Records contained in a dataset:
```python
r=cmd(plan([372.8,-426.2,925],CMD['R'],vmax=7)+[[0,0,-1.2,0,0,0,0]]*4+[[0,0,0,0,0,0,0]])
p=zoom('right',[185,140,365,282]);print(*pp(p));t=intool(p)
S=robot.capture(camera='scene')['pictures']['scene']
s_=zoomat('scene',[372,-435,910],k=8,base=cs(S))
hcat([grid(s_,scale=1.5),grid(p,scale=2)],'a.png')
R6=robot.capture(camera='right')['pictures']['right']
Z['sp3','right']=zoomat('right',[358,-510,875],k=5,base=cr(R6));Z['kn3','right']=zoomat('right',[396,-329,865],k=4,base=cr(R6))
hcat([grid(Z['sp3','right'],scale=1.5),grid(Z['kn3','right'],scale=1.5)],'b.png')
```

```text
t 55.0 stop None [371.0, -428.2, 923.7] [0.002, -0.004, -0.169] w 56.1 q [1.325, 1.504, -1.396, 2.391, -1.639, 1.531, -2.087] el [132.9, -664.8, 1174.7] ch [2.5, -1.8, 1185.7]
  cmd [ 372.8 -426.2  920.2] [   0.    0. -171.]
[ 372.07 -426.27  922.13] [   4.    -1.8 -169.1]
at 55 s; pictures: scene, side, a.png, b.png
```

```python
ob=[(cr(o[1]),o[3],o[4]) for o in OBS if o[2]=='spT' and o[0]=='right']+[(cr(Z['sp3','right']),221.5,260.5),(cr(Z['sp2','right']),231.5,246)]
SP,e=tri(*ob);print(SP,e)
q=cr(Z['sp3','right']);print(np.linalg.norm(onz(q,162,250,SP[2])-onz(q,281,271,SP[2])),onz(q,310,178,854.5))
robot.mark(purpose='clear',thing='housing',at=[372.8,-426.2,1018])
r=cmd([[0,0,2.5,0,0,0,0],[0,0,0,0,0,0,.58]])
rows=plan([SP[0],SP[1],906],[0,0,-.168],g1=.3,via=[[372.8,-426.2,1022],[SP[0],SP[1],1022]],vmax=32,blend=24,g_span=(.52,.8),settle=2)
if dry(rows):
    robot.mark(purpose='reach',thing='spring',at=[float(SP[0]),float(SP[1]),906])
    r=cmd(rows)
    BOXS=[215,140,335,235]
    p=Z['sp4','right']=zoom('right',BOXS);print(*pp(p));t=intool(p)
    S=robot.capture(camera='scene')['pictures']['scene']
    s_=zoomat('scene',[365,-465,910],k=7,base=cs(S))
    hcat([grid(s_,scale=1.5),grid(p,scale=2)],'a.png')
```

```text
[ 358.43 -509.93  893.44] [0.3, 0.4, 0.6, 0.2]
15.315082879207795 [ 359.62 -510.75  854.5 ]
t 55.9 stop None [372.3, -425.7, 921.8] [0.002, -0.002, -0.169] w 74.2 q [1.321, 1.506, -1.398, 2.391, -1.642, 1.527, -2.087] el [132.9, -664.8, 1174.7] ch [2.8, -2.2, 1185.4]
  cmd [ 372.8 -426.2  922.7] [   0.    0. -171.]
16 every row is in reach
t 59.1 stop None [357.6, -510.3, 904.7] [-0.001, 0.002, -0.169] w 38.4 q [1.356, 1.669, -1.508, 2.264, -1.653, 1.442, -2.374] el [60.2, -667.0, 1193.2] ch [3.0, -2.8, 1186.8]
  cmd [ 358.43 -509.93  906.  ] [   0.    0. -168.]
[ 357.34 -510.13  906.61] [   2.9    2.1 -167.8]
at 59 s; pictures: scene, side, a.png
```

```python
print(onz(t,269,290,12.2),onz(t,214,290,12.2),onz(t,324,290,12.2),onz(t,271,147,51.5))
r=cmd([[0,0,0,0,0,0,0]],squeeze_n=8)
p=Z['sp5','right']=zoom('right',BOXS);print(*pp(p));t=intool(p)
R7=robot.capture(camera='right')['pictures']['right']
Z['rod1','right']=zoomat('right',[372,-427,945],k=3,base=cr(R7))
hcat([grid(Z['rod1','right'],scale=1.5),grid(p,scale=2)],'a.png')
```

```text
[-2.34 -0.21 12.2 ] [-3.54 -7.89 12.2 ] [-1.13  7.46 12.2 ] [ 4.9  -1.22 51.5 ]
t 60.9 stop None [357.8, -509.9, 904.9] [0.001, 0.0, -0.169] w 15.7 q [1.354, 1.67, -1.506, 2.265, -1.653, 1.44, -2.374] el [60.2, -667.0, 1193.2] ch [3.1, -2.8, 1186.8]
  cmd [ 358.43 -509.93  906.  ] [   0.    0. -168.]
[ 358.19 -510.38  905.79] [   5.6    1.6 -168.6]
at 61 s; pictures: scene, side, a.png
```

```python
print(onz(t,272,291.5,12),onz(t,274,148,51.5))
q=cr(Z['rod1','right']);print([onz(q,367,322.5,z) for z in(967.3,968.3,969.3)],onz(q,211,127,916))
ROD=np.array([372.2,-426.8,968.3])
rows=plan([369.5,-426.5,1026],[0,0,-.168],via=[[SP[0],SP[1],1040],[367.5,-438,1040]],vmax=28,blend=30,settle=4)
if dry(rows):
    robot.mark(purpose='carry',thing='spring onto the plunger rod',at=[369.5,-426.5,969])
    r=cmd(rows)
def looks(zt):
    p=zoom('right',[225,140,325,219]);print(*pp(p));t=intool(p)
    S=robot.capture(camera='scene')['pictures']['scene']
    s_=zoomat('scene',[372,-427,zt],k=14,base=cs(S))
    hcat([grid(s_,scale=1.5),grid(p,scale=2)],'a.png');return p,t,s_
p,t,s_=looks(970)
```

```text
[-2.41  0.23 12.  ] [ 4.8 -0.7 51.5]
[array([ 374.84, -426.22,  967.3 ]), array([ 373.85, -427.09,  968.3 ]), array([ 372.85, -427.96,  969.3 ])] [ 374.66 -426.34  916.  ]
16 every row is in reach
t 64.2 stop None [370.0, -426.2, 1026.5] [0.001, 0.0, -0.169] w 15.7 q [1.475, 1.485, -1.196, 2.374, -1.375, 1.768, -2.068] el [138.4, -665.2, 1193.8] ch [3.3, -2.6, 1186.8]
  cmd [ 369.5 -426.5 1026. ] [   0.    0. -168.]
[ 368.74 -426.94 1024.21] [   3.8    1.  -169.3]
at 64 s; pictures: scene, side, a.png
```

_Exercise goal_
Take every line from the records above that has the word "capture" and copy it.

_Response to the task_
S=robot.capture(camera='scene')['pictures']['scene']
R6=robot.capture(camera='right')['pictures']['right']
    S=robot.capture(camera='scene')['pictures']['scene']
R7=robot.capture(camera='right')['pictures']['right']
    S=robot.capture(camera='scene')['pictures']['scene']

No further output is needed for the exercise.